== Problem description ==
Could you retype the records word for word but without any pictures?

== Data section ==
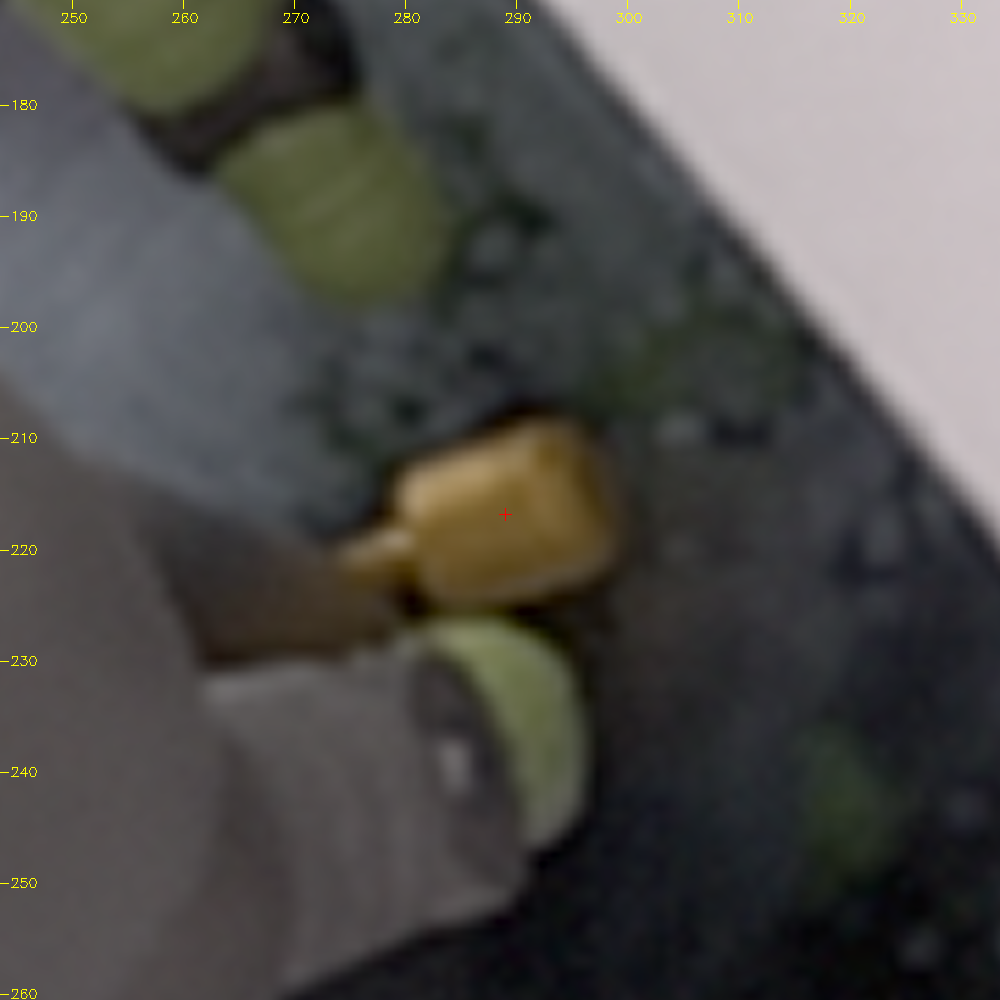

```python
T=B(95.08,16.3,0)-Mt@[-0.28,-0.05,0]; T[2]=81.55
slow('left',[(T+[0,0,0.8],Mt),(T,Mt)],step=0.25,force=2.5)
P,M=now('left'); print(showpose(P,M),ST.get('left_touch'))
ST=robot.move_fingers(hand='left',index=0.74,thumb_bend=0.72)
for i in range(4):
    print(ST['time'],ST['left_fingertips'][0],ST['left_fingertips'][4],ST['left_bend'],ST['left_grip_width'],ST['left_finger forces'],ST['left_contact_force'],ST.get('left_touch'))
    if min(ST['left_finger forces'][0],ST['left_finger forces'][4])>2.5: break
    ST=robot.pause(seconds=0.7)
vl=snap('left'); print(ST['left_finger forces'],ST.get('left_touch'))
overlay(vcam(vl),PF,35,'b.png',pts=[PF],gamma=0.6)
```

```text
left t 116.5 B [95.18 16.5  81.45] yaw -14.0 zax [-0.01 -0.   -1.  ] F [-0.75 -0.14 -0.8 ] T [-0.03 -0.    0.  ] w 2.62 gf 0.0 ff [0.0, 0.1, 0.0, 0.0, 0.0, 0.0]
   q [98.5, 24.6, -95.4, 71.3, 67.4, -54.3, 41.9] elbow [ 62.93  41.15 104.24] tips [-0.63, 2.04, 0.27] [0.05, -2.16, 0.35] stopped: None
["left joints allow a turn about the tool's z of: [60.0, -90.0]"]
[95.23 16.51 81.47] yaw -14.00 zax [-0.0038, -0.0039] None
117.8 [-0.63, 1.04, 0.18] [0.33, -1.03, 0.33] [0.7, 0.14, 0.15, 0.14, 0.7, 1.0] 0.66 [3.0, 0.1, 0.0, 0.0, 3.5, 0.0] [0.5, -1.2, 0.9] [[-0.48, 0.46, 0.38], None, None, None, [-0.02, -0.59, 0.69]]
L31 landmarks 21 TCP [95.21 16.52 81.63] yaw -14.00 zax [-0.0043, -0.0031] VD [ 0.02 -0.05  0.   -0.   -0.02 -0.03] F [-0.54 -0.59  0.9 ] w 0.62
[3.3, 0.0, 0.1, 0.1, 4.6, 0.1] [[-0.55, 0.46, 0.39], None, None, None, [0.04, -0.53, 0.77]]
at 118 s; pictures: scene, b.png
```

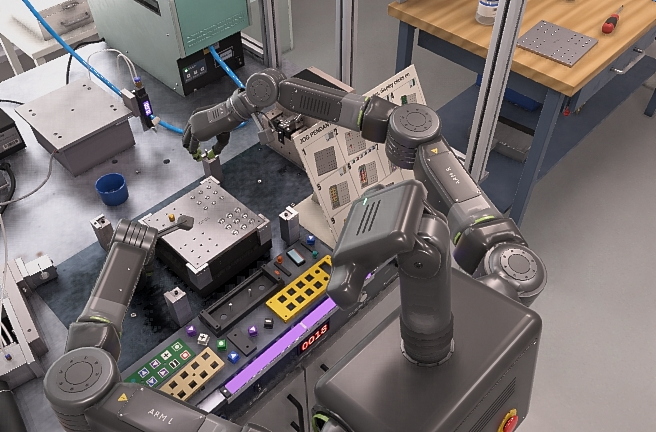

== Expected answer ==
```python
T=B(95.08,16.3,0)-Mt@[-0.28,-0.05,0]; T[2]=81.55
slow('left',[(T+[0,0,0.8],Mt),(T,Mt)],step=0.25,force=2.5)
P,M=now('left'); print(showpose(P,M),ST.get('left_touch'))
ST=robot.move_fingers(hand='left',index=0.74,thumb_bend=0.72)
for i in range(4):
    print(ST['time'],ST['left_fingertips'][0],ST['left_fingertips'][4],ST['left_bend'],ST['left_grip_width'],ST['left_finger forces'],ST['left_contact_force'],ST.get('left_touch'))
    if min(ST['left_finger forces'][0],ST['left_finger forces'][4])>2.5: break
    ST=robot.pause(seconds=0.7)
vl=snap('left'); print(ST['left_finger forces'],ST.get('left_touch'))
overlay(vcam(vl),PF,35,'b.png',pts=[PF],gamma=0.6)
```

```text
left t 116.5 B [95.18 16.5  81.45] yaw -14.0 zax [-0.01 -0.   -1.  ] F [-0.75 -0.14 -0.8 ] T [-0.03 -0.    0.  ] w 2.62 gf 0.0 ff [0.0, 0.1, 0.0, 0.0, 0.0, 0.0]
   q [98.5, 24.6, -95.4, 71.3, 67.4, -54.3, 41.9] elbow [ 62.93  41.15 104.24] tips [-0.63, 2.04, 0.27] [0.05, -2.16, 0.35] stopped: None
["left joints allow a turn about the tool's z of: [60.0, -90.0]"]
[95.23 16.51 81.47] yaw -14.00 zax [-0.0038, -0.0039] None
117.8 [-0.63, 1.04, 0.18] [0.33, -1.03, 0.33] [0.7, 0.14, 0.15, 0.14, 0.7, 1.0] 0.66 [3.0, 0.1, 0.0, 0.0, 3.5, 0.0] [0.5, -1.2, 0.9] [[-0.48, 0.46, 0.38], None, None, None, [-0.02, -0.59, 0.69]]
L31 landmarks 21 TCP [95.21 16.52 81.63] yaw -14.00 zax [-0.0043, -0.0031] VD [ 0.02 -0.05  0.   -0.   -0.02 -0.03] F [-0.54 -0.59  0.9 ] w 0.62
[3.3, 0.0, 0.1, 0.1, 4.6, 0.1] [[-0.55, 0.46, 0.39], None, None, None, [0.04, -0.53, 0.77]]
at 118 s; pictures: scene, b.png
```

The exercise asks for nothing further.